I think (when it comes to art and communication), everything kind of went to hell with the combination of the collapse of conservatism in the George W Bush years, the rhetorical success of, especially, Jon Stewart, and the messianic rise of Obama. Because it ushered in a kind of generational change, and that meant that a lot of the Millennials, especially, developed their early political identities during the Bush years and then experienced a conversion experience with Obama, all while internalizing the worst elements of Jon Stewart's frequent stance of "we, the smart ones, don't even need to refute the arguments of these moral monsters and intellectual imbeciles, and so we will use a condescending sneer at them instead". And I mean, I liked that tone during the Bush years too - it was very fun and self-satisfying. But it mixes with thoughtful art really, really poorly, it doesn't do nuance or ambiguity, and it really only works when you're preaching to the choir. And once Obama swept it, it turned out that being against something legitimately lousy was easy mode, and when you're for things (like high speed rail in California, or a really aggressive trans agenda), and you leave a giant trail of wreckage in your wake, sneering at your opponents simply isn't enough. That doesn't persuade. It doesn't take reality seriously, or your own failures. Everything that made those messy dissident Boomers so effective had dried up. And I really do think radically different life experiences played a major role here. I think there's an ugly tendency in modern progressive culture broadly for people to want to feel as though they are both, at once, the eternal put upon victims and dissidents of power, while also the natural experts, the aristocratic power that stands in perpetual judgement due to intellectual merit and thus moral merit. And... that just really sucks for sophisticated art. And then the radicalization that happened in the lead up to Trump has just made everything vastly worse, of course. I've noted it before, but the run up to the 2016 election was the first time in my life that I had EVER seen artistically cooler, non-cringe media from Republicans than Democrats. It felt, at the time, like that was an important bellwether of something.
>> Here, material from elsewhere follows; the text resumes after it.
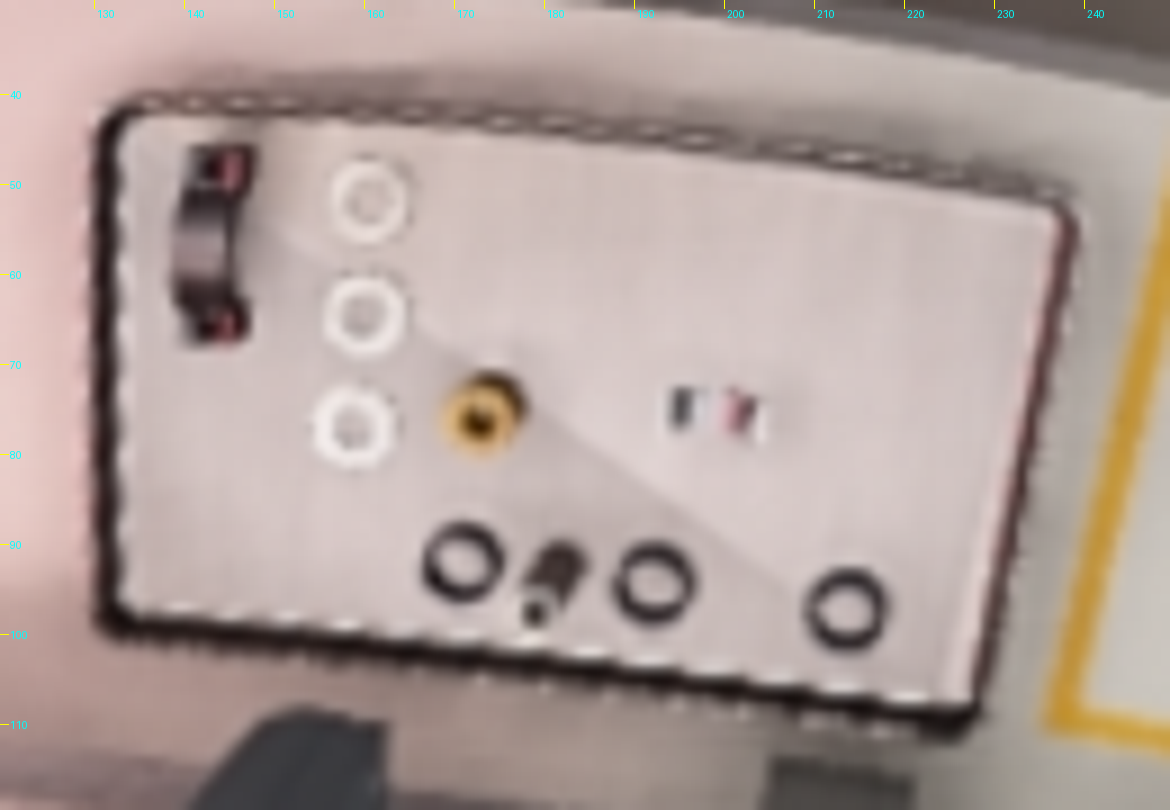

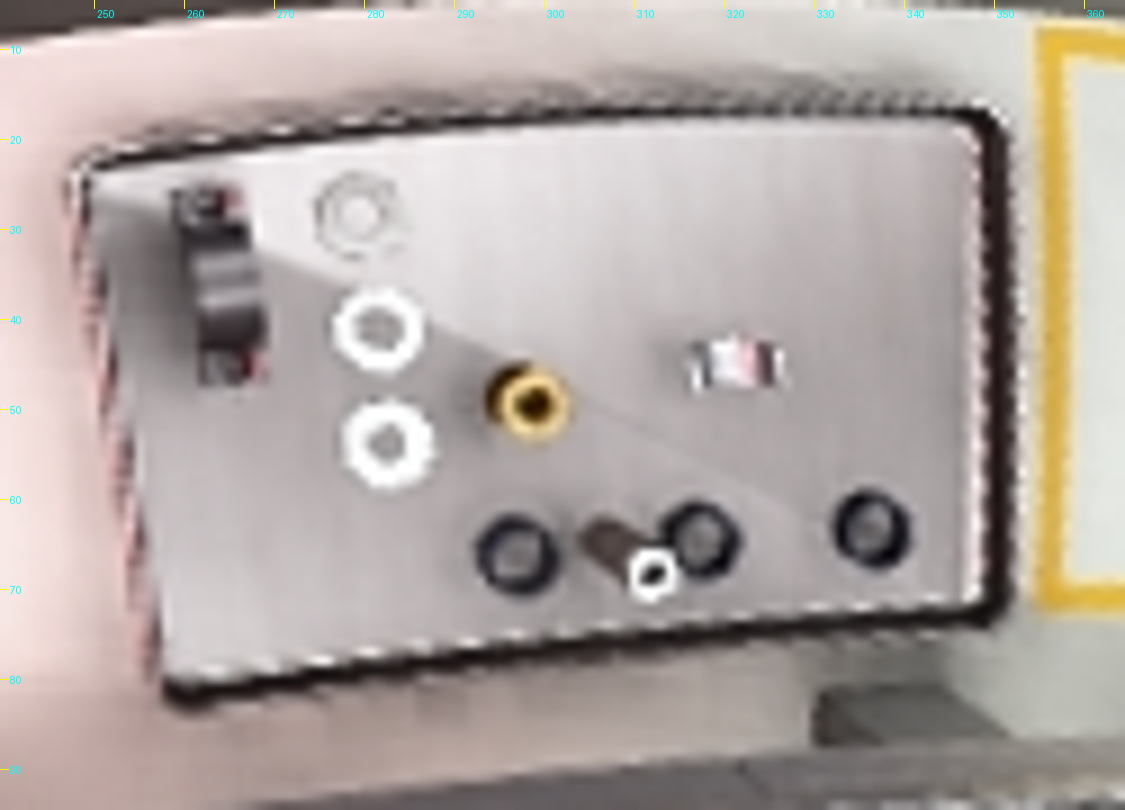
I've seen Freddie de Boer bemoan what he calls the "We are already decided" stance (or something like that). I think if you're in communities that have already adopted that stance, it becomes very difficult to make sophisticate, nuanced art that can reach out to people with other life experiences.

I remember early on in cancel culture Chris Rock (I think) talking about how he couldn't play colleges anymore. And he had some statement that was like, "You can't be wrong anymore on your way to being" - suggesting, I think, that even if you were going to tell a joke that ended up with an approved morality, you weren't allowed to even play around rhetorically with the unapproved morality, or give it is due, or take it serious, as a rhetorical technique before ending up where you were supposed to. I think I'm paraphrasing that roughly right. And I think (if I am) that that captured some of the specific tension I find so interesting here.